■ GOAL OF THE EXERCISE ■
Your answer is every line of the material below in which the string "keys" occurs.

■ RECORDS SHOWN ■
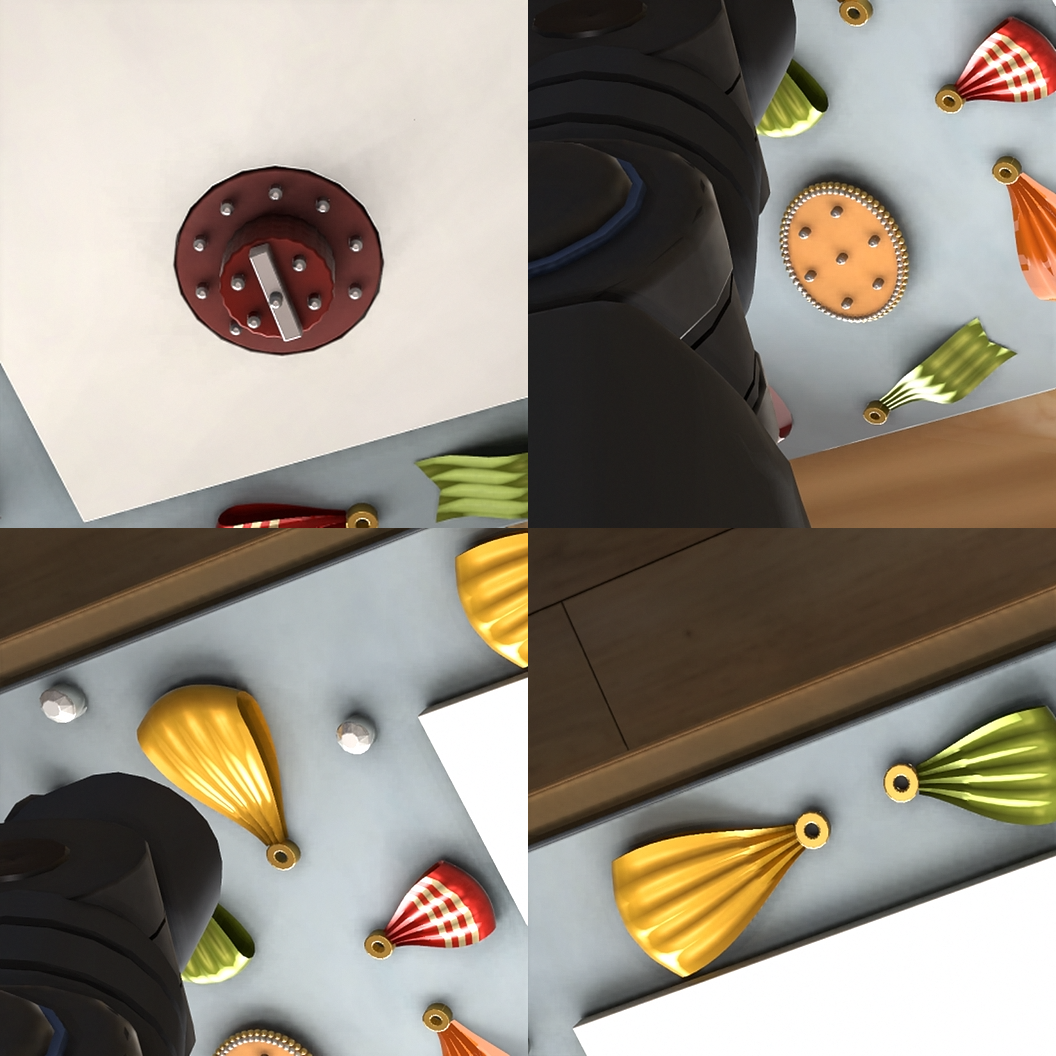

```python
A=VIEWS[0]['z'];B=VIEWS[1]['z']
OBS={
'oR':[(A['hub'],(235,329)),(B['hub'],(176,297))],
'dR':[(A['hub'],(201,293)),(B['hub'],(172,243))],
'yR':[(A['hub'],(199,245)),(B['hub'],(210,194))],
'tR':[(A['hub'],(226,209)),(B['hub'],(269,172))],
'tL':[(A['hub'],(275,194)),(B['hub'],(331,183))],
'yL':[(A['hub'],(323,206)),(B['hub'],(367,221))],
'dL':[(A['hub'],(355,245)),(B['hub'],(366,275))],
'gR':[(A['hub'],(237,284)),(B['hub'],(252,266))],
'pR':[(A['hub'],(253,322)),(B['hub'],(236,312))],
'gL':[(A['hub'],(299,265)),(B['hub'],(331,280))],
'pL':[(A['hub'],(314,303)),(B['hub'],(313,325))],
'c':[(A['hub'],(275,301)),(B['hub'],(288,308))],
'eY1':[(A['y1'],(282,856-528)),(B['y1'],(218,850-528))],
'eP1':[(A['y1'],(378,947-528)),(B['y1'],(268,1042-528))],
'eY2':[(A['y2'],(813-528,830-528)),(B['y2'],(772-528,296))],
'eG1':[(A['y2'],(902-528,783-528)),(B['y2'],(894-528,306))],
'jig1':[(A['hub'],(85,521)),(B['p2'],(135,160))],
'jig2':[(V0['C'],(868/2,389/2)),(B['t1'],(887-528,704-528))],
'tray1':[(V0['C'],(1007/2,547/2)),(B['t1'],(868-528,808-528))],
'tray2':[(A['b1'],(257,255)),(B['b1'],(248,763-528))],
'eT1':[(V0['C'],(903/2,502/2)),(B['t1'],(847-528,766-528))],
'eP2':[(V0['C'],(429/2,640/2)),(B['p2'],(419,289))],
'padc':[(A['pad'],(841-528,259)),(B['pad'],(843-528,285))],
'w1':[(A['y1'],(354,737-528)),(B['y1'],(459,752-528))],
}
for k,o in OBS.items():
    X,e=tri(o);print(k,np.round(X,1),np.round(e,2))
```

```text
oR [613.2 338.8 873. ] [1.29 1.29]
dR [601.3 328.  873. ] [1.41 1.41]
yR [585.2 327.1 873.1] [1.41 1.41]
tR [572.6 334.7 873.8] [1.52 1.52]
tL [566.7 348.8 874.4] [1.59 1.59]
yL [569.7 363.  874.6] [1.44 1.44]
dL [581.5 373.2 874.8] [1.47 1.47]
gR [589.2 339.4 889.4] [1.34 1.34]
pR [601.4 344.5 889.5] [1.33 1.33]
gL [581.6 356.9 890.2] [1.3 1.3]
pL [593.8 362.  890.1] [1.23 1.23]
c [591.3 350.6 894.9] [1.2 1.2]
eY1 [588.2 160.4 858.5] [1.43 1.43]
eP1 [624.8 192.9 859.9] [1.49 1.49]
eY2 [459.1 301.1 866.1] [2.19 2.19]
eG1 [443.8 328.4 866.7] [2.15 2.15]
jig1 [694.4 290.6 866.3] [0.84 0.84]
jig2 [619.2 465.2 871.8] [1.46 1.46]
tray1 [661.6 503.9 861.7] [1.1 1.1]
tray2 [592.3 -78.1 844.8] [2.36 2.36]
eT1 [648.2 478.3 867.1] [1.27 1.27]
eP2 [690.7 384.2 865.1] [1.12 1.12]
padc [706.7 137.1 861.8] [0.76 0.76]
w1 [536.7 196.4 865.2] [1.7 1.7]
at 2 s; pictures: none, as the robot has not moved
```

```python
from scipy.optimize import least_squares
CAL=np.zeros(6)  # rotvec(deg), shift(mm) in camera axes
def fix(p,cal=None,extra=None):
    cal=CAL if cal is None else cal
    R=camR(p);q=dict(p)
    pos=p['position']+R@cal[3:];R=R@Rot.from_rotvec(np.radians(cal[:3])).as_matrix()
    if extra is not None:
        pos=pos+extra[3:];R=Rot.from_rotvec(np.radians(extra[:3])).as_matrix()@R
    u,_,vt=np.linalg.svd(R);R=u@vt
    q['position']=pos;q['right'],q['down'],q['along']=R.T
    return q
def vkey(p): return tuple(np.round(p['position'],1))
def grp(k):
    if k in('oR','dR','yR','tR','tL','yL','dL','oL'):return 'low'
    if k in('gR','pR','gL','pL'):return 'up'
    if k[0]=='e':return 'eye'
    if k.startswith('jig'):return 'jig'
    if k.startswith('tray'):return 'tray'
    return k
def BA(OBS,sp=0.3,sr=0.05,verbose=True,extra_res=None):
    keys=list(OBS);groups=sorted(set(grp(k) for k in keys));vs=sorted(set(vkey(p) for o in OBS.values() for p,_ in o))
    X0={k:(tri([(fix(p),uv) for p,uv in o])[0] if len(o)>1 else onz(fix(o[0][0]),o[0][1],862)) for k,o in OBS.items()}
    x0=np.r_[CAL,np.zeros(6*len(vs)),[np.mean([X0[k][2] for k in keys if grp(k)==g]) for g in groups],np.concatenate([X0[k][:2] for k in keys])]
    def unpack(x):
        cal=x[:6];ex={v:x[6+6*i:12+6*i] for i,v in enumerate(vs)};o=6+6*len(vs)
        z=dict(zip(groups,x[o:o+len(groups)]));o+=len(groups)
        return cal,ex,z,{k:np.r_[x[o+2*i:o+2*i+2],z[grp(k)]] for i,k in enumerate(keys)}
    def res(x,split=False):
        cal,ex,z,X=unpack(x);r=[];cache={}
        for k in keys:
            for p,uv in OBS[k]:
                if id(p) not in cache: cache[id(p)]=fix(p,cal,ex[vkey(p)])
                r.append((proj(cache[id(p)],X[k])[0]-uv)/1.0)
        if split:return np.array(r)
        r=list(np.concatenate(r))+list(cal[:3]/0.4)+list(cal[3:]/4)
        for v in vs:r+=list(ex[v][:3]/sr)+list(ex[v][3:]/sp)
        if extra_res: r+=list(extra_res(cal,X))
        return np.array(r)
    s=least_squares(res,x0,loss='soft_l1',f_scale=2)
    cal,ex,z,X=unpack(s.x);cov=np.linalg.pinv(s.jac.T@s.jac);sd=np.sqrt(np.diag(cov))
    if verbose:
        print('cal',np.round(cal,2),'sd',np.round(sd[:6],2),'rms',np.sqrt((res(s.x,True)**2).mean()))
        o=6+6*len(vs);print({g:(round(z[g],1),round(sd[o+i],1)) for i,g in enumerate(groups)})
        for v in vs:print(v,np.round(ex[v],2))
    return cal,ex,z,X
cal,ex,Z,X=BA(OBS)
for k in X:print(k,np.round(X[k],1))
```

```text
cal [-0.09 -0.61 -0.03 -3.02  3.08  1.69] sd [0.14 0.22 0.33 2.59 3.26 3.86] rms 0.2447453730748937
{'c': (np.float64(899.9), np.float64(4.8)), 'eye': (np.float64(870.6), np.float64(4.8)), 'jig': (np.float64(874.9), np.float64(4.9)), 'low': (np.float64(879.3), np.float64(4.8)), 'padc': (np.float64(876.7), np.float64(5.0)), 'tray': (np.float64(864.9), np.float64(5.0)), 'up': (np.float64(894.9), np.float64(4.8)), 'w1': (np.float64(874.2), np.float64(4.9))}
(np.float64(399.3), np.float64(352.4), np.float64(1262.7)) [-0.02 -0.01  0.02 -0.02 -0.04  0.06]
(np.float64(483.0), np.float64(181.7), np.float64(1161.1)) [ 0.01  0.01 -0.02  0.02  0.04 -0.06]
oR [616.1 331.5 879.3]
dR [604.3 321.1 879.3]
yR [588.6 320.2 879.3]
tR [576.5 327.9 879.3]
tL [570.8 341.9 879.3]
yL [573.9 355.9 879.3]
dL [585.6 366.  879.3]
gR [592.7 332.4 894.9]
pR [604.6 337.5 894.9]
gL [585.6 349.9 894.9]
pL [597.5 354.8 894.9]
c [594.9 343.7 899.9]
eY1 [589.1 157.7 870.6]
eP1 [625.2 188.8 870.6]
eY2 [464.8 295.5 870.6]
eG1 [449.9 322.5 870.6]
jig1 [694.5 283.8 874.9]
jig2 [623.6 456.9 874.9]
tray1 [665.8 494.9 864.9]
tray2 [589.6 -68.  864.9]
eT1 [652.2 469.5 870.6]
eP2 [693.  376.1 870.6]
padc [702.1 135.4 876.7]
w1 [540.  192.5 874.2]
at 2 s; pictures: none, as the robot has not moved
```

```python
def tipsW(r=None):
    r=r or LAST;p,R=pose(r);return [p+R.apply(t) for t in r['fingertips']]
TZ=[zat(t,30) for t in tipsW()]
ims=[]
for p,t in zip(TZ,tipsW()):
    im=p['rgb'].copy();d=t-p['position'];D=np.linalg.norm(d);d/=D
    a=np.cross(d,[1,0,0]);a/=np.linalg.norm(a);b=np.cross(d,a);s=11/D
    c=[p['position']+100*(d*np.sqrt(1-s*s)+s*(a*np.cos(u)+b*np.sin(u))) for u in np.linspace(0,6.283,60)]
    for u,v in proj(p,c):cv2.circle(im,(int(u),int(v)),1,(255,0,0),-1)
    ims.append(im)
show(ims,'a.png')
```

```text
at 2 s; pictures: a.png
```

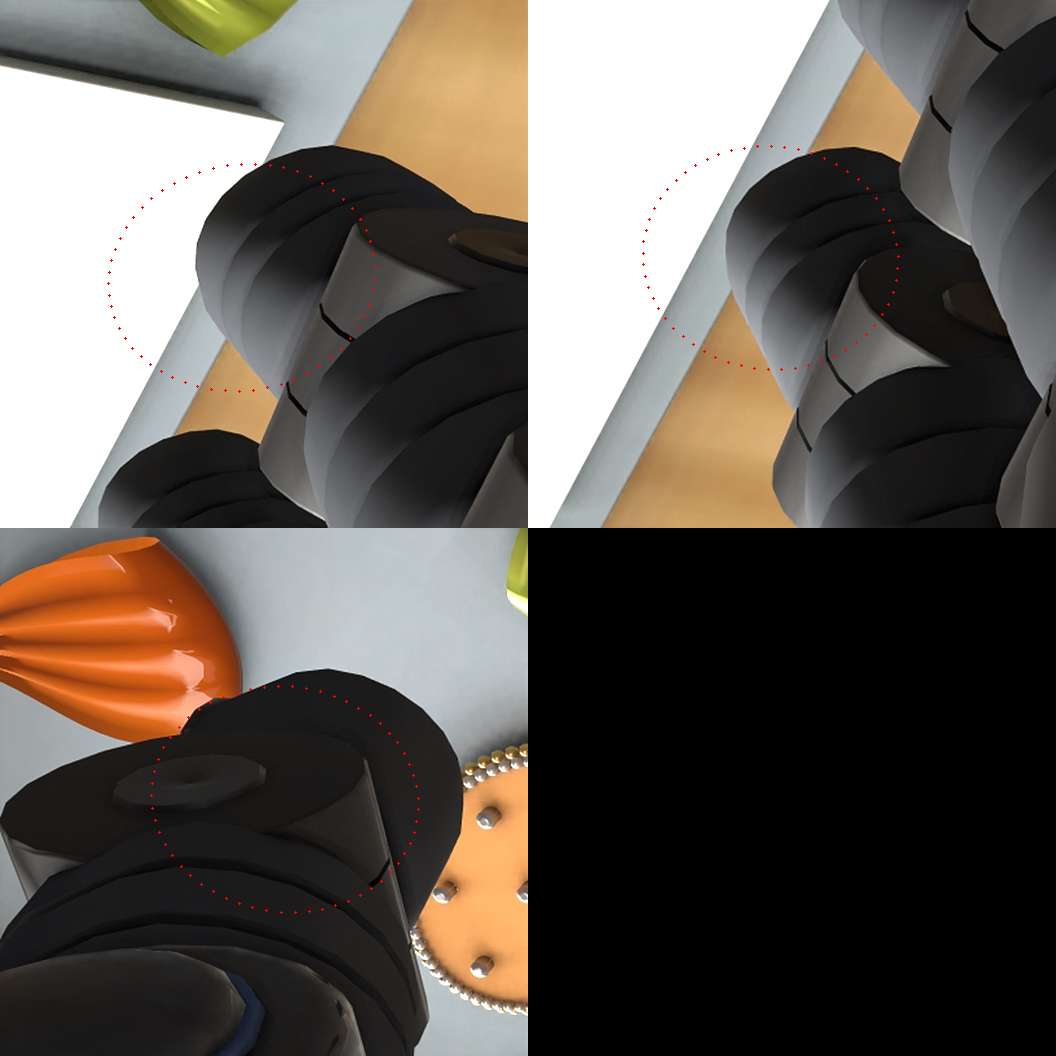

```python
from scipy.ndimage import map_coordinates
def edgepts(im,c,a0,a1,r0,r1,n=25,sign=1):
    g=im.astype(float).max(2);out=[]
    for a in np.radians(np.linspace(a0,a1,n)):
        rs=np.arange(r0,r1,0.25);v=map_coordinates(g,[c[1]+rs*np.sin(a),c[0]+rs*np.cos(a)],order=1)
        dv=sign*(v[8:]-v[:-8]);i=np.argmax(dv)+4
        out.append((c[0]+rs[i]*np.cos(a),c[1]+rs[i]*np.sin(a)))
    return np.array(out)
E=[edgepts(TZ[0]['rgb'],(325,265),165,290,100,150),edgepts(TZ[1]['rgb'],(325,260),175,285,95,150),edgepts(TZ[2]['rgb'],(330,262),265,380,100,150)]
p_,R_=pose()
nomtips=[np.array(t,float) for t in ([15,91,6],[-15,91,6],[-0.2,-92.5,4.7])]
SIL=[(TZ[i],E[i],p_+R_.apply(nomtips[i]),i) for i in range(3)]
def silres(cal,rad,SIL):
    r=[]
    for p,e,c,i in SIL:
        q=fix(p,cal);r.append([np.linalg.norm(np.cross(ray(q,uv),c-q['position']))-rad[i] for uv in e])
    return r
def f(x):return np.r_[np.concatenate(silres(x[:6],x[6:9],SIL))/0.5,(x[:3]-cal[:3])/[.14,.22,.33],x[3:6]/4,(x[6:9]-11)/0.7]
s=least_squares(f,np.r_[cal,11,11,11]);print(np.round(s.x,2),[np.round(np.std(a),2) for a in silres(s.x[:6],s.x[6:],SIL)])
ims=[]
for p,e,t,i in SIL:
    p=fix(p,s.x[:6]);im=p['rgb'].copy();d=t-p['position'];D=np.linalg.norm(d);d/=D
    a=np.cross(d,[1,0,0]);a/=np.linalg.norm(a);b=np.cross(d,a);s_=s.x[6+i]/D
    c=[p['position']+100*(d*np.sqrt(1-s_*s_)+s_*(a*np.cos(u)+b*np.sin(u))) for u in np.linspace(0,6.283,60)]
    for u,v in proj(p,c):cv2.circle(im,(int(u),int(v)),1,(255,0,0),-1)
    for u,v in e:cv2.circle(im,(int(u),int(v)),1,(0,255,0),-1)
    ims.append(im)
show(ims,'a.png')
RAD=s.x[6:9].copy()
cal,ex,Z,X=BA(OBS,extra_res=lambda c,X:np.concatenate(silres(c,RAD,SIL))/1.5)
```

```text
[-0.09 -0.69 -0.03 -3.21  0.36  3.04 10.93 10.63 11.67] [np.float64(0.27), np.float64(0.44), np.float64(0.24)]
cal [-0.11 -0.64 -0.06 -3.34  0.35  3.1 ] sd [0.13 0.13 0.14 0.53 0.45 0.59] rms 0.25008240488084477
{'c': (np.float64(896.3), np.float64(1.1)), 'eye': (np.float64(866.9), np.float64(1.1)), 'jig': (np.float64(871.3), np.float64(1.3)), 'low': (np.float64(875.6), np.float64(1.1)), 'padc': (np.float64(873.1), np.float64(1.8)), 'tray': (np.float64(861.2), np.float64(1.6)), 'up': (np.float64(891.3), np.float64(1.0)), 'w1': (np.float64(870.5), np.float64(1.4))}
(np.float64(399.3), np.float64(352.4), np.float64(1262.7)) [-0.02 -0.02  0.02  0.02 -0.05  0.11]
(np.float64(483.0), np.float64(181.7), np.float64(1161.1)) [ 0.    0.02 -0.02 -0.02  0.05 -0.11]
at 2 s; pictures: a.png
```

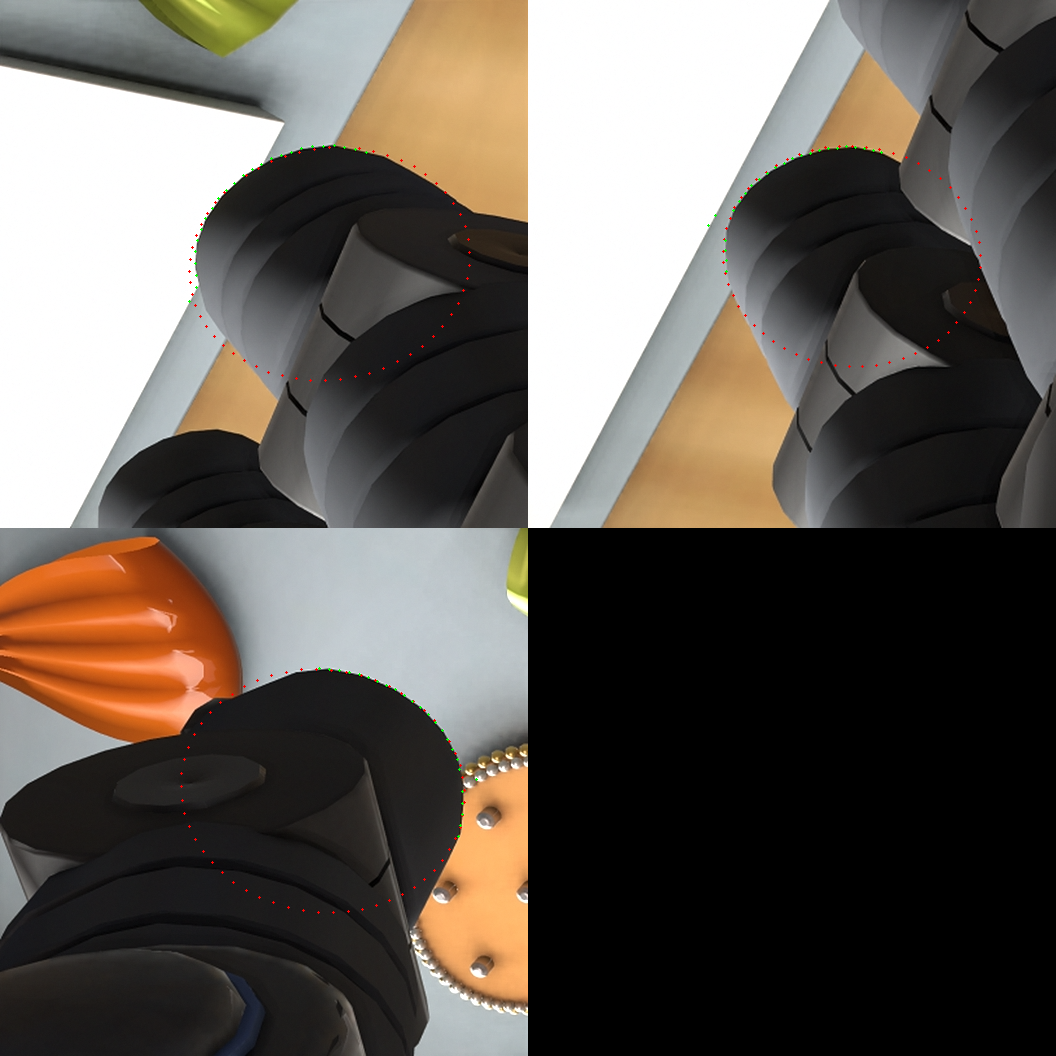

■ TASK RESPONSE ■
    keys=list(OBS);groups=sorted(set(grp(k) for k in keys));vs=sorted(set(vkey(p) for o in OBS.values() for p,_ in o))
    x0=np.r_[CAL,np.zeros(6*len(vs)),[np.mean([X0[k][2] for k in keys if grp(k)==g]) for g in groups],np.concatenate([X0[k][:2] for k in keys])]
        return cal,ex,z,{k:np.r_[x[o+2*i:o+2*i+2],z[grp(k)]] for i,k in enumerate(keys)}
        for k in keys:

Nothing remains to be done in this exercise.